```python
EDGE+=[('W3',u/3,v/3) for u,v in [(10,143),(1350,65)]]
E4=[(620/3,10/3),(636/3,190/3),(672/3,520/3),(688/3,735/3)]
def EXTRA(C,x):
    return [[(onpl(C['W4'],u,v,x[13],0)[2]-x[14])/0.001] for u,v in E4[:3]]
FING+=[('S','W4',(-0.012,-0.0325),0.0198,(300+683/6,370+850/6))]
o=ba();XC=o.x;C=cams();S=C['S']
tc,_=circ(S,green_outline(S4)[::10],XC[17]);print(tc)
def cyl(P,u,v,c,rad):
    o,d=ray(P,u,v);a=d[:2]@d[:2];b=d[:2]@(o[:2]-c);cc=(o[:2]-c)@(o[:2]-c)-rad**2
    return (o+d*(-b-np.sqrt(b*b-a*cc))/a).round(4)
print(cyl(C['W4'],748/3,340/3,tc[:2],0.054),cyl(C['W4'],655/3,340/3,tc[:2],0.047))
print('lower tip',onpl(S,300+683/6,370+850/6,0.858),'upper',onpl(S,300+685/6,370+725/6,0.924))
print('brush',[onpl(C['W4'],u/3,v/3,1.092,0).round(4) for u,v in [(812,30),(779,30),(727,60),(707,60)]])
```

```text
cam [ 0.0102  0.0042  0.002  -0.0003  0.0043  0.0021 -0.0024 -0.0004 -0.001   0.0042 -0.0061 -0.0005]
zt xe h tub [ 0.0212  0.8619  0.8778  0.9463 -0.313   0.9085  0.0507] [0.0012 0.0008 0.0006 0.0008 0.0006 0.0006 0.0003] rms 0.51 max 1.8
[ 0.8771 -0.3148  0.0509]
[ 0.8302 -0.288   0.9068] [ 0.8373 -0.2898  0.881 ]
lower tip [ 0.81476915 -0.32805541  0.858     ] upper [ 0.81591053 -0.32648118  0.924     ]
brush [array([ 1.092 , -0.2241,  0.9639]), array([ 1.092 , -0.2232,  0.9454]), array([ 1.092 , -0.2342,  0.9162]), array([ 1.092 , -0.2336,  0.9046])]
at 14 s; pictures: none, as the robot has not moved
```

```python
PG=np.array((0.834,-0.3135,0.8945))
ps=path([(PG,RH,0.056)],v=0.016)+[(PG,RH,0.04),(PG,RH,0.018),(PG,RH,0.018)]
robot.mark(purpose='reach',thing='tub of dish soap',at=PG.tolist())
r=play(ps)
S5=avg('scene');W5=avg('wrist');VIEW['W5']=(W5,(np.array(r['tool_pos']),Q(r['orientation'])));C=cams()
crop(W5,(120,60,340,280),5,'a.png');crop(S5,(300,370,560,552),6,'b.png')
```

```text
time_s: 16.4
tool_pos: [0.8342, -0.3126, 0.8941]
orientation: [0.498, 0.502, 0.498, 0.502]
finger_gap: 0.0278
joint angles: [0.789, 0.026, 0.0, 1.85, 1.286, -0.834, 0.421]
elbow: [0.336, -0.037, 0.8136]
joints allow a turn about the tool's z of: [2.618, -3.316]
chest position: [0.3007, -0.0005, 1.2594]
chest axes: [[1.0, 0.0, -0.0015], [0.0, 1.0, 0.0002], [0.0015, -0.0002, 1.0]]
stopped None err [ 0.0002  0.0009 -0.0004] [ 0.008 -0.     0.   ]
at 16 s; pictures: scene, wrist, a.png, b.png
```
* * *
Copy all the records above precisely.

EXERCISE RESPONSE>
```python
EDGE+=[('W3',u/3,v/3) for u,v in [(10,143),(1350,65)]]
E4=[(620/3,10/3),(636/3,190/3),(672/3,520/3),(688/3,735/3)]
def EXTRA(C,x):
    return [[(onpl(C['W4'],u,v,x[13],0)[2]-x[14])/0.001] for u,v in E4[:3]]
FING+=[('S','W4',(-0.012,-0.0325),0.0198,(300+683/6,370+850/6))]
o=ba();XC=o.x;C=cams();S=C['S']
tc,_=circ(S,green_outline(S4)[::10],XC[17]);print(tc)
def cyl(P,u,v,c,rad):
    o,d=ray(P,u,v);a=d[:2]@d[:2];b=d[:2]@(o[:2]-c);cc=(o[:2]-c)@(o[:2]-c)-rad**2
    return (o+d*(-b-np.sqrt(b*b-a*cc))/a).round(4)
print(cyl(C['W4'],748/3,340/3,tc[:2],0.054),cyl(C['W4'],655/3,340/3,tc[:2],0.047))
print('lower tip',onpl(S,300+683/6,370+850/6,0.858),'upper',onpl(S,300+685/6,370+725/6,0.924))
print('brush',[onpl(C['W4'],u/3,v/3,1.092,0).round(4) for u,v in [(812,30),(779,30),(727,60),(707,60)]])
```

```text
cam [ 0.0102  0.0042  0.002  -0.0003  0.0043  0.0021 -0.0024 -0.0004 -0.001   0.0042 -0.0061 -0.0005]
zt xe h tub [ 0.0212  0.8619  0.8778  0.9463 -0.313   0.9085  0.0507] [0.0012 0.0008 0.0006 0.0008 0.0006 0.0006 0.0003] rms 0.51 max 1.8
[ 0.8771 -0.3148  0.0509]
[ 0.8302 -0.288   0.9068] [ 0.8373 -0.2898  0.881 ]
lower tip [ 0.81476915 -0.32805541  0.858     ] upper [ 0.81591053 -0.32648118  0.924     ]
brush [array([ 1.092 , -0.2241,  0.9639]), array([ 1.092 , -0.2232,  0.9454]), array([ 1.092 , -0.2342,  0.9162]), array([ 1.092 , -0.2336,  0.9046])]
at 14 s; pictures: none, as the robot has not moved
```

```python
PG=np.array((0.834,-0.3135,0.8945))
ps=path([(PG,RH,0.056)],v=0.016)+[(PG,RH,0.04),(PG,RH,0.018),(PG,RH,0.018)]
robot.mark(purpose='reach',thing='tub of dish soap',at=PG.tolist())
r=play(ps)
S5=avg('scene');W5=avg('wrist');VIEW['W5']=(W5,(np.array(r['tool_pos']),Q(r['orientation'])));C=cams()
crop(W5,(120,60,340,280),5,'a.png');crop(S5,(300,370,560,552),6,'b.png')
```

```text
time_s: 16.4
tool_pos: [0.8342, -0.3126, 0.8941]
orientation: [0.498, 0.502, 0.498, 0.502]
finger_gap: 0.0278
joint angles: [0.789, 0.026, 0.0, 1.85, 1.286, -0.834, 0.421]
elbow: [0.336, -0.037, 0.8136]
joints allow a turn about the tool's z of: [2.618, -3.316]
chest position: [0.3007, -0.0005, 1.2594]
chest axes: [[1.0, 0.0, -0.0015], [0.0, 1.0, 0.0002], [0.0015, -0.0002, 1.0]]
stopped None err [ 0.0002  0.0009 -0.0004] [ 0.008 -0.     0.   ]
at 16 s; pictures: scene, wrist, a.png, b.png
```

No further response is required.